As the final fans left a sold-out Alumni Gym following Elon University’s 84-74 loss to No. 15 University of Massachusetts on Jan. 18, many held their heads high.
The Phoenix was coming off a historic 87-85 overtime win at Davidson College on Jan. 16 and held its ground a Top 20 team, the first ranked opponent that had ever visited Elon.
When asked about where the team is as a whole, senior forward Lucas Troutman gathered his thoughts about the historic week for the program and was able to put it all into perspective.
“We’re not content with where we’re at,” Troutman said. “We still want to get better. But we’ve made drastic improvements to where we were starting to where we are at now,” he said. “Defensively and offensively, we’ve struggled moving. Now, we’re getting to the basket, getting those scores. Now, we have to bring back the defense too and get those stops, get those steals, and cut out some of those fouls to put us in the game.”
The Phoenix is 10-9 for the season, but 3-1 where it matters – in the Southern Conference. From here on out, there’s nothing but conference games on the schedule. All of those lead up to the SoCon Tournament in Asheville which will take place March 7-10.
The win over Davidson was a massive step forward in the SoCon. The Phoenix made a statement to the entire league by coming back from a 14-point deficit with less than five minutes left to not only force overtime but hang on and win in a hostile environment. In doing so, Elon ended Davidson’s 23-game home SoCon winning streak and posted a win inside Belk Arena for the first time in 10 games.

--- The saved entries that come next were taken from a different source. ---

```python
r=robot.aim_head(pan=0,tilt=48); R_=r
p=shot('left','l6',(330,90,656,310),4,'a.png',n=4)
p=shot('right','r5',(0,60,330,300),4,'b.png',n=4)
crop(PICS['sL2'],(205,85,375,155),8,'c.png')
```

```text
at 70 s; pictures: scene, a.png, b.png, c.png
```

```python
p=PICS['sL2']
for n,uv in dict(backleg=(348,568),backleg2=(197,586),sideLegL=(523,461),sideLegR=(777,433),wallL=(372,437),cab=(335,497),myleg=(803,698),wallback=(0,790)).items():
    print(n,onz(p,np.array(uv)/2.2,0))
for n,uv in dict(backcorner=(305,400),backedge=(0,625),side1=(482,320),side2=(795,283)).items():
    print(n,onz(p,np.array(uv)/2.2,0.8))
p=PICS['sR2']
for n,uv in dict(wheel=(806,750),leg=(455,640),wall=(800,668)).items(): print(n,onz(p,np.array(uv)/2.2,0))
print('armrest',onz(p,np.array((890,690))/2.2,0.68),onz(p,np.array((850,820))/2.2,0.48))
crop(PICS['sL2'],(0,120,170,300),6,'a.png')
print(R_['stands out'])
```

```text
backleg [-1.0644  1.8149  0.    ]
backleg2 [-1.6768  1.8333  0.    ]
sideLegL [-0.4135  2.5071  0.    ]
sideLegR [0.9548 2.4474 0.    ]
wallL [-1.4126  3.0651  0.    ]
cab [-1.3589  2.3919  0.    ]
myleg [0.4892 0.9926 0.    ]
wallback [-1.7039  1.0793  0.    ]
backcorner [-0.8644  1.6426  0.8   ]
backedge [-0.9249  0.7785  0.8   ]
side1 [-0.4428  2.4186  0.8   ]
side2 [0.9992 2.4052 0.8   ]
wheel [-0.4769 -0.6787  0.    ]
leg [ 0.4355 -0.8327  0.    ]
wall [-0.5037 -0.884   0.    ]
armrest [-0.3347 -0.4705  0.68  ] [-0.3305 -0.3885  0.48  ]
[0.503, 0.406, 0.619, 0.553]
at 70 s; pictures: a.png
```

“The hard thing is now we have to go and focus one game at a time,” senior guard Jack Isenbarger said after beating Davidson. “It’s easy to get excited. It’s going to be a fight every time you play a conference game.”
The Phoenix will have to go through Davidson at least one more time — a March 1 tilt in Alumni Gym — before the season wraps. But the Wildcats aren’t the only opponent that Elon has to worry about in the SoCon.
Next on the slate is a Jan. 23 matchup on the road with the University of Tennessee at Chattanooga. The Mocs currently sit atop the league standings with a mark of 6-0. Also approaching are challenging road tests at Samford University and University of North Carolina at Greensboro. Western Carolina University, which beat Elon on Jan. 4, pays a visit to Alumni Gym, as does Wofford College, Samford and Davidson.
“Conference play is unpredictable,” senior guard Sebastian Koch said. “Anything can happen. Every team is good.”
Elon coach Matt Matheny said he was concerned about the mindset of his team following the monumental Davidson win. The Phoenix had nationally-ranked UMass coming in to Alumni Gym less than 48 hours later, and had just exhausted nearly every bit of energy to eke out the overtime win.
“I worry about everything,” Matheny said. “Coming off of that victory, I was concerned going into Friday’s practice that there’d be too much giddiness and not enough preparation. I thought our guys prepared pretty well. I did not see signs of fatigue. I thought our guys played really hard.”
Elon started the UMass game in a hole, 7-0, after an alley-oop in the opening seconds sparked some Minutemen momentum. But the Phoenix did not give in, cutting the deficit to as few as seven points multiple times in the final minutes.
“You just have to stay focused,” Koch said after the game. “We came back and made it a close game. We want to be a team that punches the other team in the mouth, and today we got punched.”
Elon has come a long way since dropping 114 points on Division III Washington & Lee University to open the season in November. Through setbacks to teams like Canisius College and Division II Metro State University, Matheny has said that the team is still growing and taking things one day at a time.
Big-name opponents the Phoenix has faced this year include No. 21 University of Colorado, Georgetown University, No. 7 Duke University and now No. 15 UMass. Elon lost all four of those games, but Troutman acknowledged that there’s more than just winning and losing when you play teams like that.
“We went into those games to accomplish something and that was to get better,” Troutman said. “That was to make ourselves better for conference play which is what matters. It’s great playing those big teams, but even though we weren’t able to pull anything out, we were able to pull stuff out of it. That’s going to help us with the conference and help us in the next couple years.”
With preseason aspirations of winning the SoCon and reaching the NCAA Tournament in mind, taking something out of each game is vital to Elon’s success. Whether it’s perfecting the motion offense or getting that one extra loose ball, the Phoenix hopes every improvement will show down the road in March.